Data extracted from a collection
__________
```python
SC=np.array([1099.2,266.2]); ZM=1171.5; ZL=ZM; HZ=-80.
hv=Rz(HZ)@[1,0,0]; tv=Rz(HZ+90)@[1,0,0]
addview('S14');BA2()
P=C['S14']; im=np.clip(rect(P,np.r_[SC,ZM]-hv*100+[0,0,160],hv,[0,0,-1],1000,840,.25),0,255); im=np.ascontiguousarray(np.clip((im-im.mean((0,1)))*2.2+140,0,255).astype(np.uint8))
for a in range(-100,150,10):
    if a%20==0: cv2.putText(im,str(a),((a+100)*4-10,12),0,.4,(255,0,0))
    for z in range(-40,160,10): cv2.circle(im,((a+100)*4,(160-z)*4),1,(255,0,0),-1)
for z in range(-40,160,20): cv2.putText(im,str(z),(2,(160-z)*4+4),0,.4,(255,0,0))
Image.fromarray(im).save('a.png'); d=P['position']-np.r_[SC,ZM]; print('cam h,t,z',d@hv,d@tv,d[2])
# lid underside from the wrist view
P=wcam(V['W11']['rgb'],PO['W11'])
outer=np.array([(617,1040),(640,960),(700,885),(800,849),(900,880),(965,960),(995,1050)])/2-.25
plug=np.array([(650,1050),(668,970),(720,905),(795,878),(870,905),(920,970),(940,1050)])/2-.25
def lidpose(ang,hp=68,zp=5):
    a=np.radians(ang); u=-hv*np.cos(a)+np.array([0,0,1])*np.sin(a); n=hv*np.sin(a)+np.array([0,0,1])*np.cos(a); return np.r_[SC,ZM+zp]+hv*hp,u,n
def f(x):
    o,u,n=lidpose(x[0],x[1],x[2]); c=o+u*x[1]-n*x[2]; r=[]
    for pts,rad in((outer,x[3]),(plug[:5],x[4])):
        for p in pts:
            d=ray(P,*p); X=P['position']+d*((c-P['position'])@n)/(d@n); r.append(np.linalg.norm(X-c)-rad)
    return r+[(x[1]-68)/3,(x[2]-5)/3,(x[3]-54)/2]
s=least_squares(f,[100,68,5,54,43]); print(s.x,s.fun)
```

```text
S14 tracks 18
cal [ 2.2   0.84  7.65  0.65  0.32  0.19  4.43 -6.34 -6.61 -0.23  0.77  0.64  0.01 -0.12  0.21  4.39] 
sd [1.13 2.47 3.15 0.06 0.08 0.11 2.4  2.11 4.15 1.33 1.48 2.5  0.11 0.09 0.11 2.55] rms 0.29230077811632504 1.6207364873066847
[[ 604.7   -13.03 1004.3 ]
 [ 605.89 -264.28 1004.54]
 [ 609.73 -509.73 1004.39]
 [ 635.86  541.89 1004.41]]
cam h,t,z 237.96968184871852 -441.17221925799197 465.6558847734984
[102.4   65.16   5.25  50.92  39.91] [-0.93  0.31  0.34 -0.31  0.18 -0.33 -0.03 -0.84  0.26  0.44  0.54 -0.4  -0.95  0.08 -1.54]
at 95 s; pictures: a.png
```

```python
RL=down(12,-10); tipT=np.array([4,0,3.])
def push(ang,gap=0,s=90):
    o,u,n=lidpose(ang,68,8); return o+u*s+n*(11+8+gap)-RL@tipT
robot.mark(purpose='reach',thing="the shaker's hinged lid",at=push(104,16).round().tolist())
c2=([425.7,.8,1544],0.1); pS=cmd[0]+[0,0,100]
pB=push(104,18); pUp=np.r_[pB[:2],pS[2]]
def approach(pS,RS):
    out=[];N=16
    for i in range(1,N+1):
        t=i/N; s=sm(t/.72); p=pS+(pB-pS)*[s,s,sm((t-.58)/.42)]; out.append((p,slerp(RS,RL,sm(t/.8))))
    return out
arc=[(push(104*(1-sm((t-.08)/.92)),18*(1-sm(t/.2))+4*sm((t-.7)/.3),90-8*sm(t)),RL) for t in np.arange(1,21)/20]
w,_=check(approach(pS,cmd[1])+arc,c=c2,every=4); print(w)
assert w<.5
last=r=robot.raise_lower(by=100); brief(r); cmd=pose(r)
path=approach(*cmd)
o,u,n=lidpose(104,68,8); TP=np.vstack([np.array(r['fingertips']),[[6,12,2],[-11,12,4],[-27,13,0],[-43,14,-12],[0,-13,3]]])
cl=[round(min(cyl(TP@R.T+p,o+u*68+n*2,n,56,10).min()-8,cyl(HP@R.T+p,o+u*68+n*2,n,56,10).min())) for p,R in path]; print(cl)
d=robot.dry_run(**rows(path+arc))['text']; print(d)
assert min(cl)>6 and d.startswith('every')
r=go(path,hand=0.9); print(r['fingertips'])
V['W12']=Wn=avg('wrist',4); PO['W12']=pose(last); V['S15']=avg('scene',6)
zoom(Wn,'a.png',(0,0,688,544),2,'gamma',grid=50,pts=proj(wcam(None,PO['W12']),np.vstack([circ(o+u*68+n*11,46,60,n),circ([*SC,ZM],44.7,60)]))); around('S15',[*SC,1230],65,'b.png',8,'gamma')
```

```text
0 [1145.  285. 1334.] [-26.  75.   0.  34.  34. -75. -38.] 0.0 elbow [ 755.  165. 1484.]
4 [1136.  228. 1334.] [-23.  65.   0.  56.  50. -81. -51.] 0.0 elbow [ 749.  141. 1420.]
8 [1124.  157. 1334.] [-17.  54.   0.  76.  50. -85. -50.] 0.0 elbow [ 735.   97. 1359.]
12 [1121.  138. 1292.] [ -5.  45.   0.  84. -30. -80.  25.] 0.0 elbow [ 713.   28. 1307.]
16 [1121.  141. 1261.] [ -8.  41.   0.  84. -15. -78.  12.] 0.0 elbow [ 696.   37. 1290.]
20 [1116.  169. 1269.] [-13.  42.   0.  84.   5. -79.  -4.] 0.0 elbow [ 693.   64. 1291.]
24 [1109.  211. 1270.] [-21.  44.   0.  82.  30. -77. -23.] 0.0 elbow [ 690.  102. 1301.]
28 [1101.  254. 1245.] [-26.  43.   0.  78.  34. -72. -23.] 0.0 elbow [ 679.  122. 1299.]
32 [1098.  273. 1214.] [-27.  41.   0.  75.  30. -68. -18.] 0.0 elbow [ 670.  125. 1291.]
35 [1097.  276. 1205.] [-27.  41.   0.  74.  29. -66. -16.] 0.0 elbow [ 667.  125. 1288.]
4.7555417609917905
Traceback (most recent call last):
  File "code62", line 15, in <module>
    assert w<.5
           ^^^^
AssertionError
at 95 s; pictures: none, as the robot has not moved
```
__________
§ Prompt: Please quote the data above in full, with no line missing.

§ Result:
```python
SC=np.array([1099.2,266.2]); ZM=1171.5; ZL=ZM; HZ=-80.
hv=Rz(HZ)@[1,0,0]; tv=Rz(HZ+90)@[1,0,0]
addview('S14');BA2()
P=C['S14']; im=np.clip(rect(P,np.r_[SC,ZM]-hv*100+[0,0,160],hv,[0,0,-1],1000,840,.25),0,255); im=np.ascontiguousarray(np.clip((im-im.mean((0,1)))*2.2+140,0,255).astype(np.uint8))
for a in range(-100,150,10):
    if a%20==0: cv2.putText(im,str(a),((a+100)*4-10,12),0,.4,(255,0,0))
    for z in range(-40,160,10): cv2.circle(im,((a+100)*4,(160-z)*4),1,(255,0,0),-1)
for z in range(-40,160,20): cv2.putText(im,str(z),(2,(160-z)*4+4),0,.4,(255,0,0))
Image.fromarray(im).save('a.png'); d=P['position']-np.r_[SC,ZM]; print('cam h,t,z',d@hv,d@tv,d[2])
# lid underside from the wrist view
P=wcam(V['W11']['rgb'],PO['W11'])
outer=np.array([(617,1040),(640,960),(700,885),(800,849),(900,880),(965,960),(995,1050)])/2-.25
plug=np.array([(650,1050),(668,970),(720,905),(795,878),(870,905),(920,970),(940,1050)])/2-.25
def lidpose(ang,hp=68,zp=5):
    a=np.radians(ang); u=-hv*np.cos(a)+np.array([0,0,1])*np.sin(a); n=hv*np.sin(a)+np.array([0,0,1])*np.cos(a); return np.r_[SC,ZM+zp]+hv*hp,u,n
def f(x):
    o,u,n=lidpose(x[0],x[1],x[2]); c=o+u*x[1]-n*x[2]; r=[]
    for pts,rad in((outer,x[3]),(plug[:5],x[4])):
        for p in pts:
            d=ray(P,*p); X=P['position']+d*((c-P['position'])@n)/(d@n); r.append(np.linalg.norm(X-c)-rad)
    return r+[(x[1]-68)/3,(x[2]-5)/3,(x[3]-54)/2]
s=least_squares(f,[100,68,5,54,43]); print(s.x,s.fun)
```

```text
S14 tracks 18
cal [ 2.2   0.84  7.65  0.65  0.32  0.19  4.43 -6.34 -6.61 -0.23  0.77  0.64  0.01 -0.12  0.21  4.39] 
sd [1.13 2.47 3.15 0.06 0.08 0.11 2.4  2.11 4.15 1.33 1.48 2.5  0.11 0.09 0.11 2.55] rms 0.29230077811632504 1.6207364873066847
[[ 604.7   -13.03 1004.3 ]
 [ 605.89 -264.28 1004.54]
 [ 609.73 -509.73 1004.39]
 [ 635.86  541.89 1004.41]]
cam h,t,z 237.96968184871852 -441.17221925799197 465.6558847734984
[102.4   65.16   5.25  50.92  39.91] [-0.93  0.31  0.34 -0.31  0.18 -0.33 -0.03 -0.84  0.26  0.44  0.54 -0.4  -0.95  0.08 -1.54]
at 95 s; pictures: a.png
```

```python
RL=down(12,-10); tipT=np.array([4,0,3.])
def push(ang,gap=0,s=90):
    o,u,n=lidpose(ang,68,8); return o+u*s+n*(11+8+gap)-RL@tipT
robot.mark(purpose='reach',thing="the shaker's hinged lid",at=push(104,16).round().tolist())
c2=([425.7,.8,1544],0.1); pS=cmd[0]+[0,0,100]
pB=push(104,18); pUp=np.r_[pB[:2],pS[2]]
def approach(pS,RS):
    out=[];N=16
    for i in range(1,N+1):
        t=i/N; s=sm(t/.72); p=pS+(pB-pS)*[s,s,sm((t-.58)/.42)]; out.append((p,slerp(RS,RL,sm(t/.8))))
    return out
arc=[(push(104*(1-sm((t-.08)/.92)),18*(1-sm(t/.2))+4*sm((t-.7)/.3),90-8*sm(t)),RL) for t in np.arange(1,21)/20]
w,_=check(approach(pS,cmd[1])+arc,c=c2,every=4); print(w)
assert w<.5
last=r=robot.raise_lower(by=100); brief(r); cmd=pose(r)
path=approach(*cmd)
o,u,n=lidpose(104,68,8); TP=np.vstack([np.array(r['fingertips']),[[6,12,2],[-11,12,4],[-27,13,0],[-43,14,-12],[0,-13,3]]])
cl=[round(min(cyl(TP@R.T+p,o+u*68+n*2,n,56,10).min()-8,cyl(HP@R.T+p,o+u*68+n*2,n,56,10).min())) for p,R in path]; print(cl)
d=robot.dry_run(**rows(path+arc))['text']; print(d)
assert min(cl)>6 and d.startswith('every')
r=go(path,hand=0.9); print(r['fingertips'])
V['W12']=Wn=avg('wrist',4); PO['W12']=pose(last); V['S15']=avg('scene',6)
zoom(Wn,'a.png',(0,0,688,544),2,'gamma',grid=50,pts=proj(wcam(None,PO['W12']),np.vstack([circ(o+u*68+n*11,46,60,n),circ([*SC,ZM],44.7,60)]))); around('S15',[*SC,1230],65,'b.png',8,'gamma')
```

```text
0 [1145.  285. 1334.] [-26.  75.   0.  34.  34. -75. -38.] 0.0 elbow [ 755.  165. 1484.]
4 [1136.  228. 1334.] [-23.  65.   0.  56.  50. -81. -51.] 0.0 elbow [ 749.  141. 1420.]
8 [1124.  157. 1334.] [-17.  54.   0.  76.  50. -85. -50.] 0.0 elbow [ 735.   97. 1359.]
12 [1121.  138. 1292.] [ -5.  45.   0.  84. -30. -80.  25.] 0.0 elbow [ 713.   28. 1307.]
16 [1121.  141. 1261.] [ -8.  41.   0.  84. -15. -78.  12.] 0.0 elbow [ 696.   37. 1290.]
20 [1116.  169. 1269.] [-13.  42.   0.  84.   5. -79.  -4.] 0.0 elbow [ 693.   64. 1291.]
24 [1109.  211. 1270.] [-21.  44.   0.  82.  30. -77. -23.] 0.0 elbow [ 690.  102. 1301.]
28 [1101.  254. 1245.] [-26.  43.   0.  78.  34. -72. -23.] 0.0 elbow [ 679.  122. 1299.]
32 [1098.  273. 1214.] [-27.  41.   0.  75.  30. -68. -18.] 0.0 elbow [ 670.  125. 1291.]
35 [1097.  276. 1205.] [-27.  41.   0.  74.  29. -66. -16.] 0.0 elbow [ 667.  125. 1288.]
4.7555417609917905
Traceback (most recent call last):
  File "code62", line 15, in <module>
    assert w<.5
           ^^^^
AssertionError
at 95 s; pictures: none, as the robot has not moved
```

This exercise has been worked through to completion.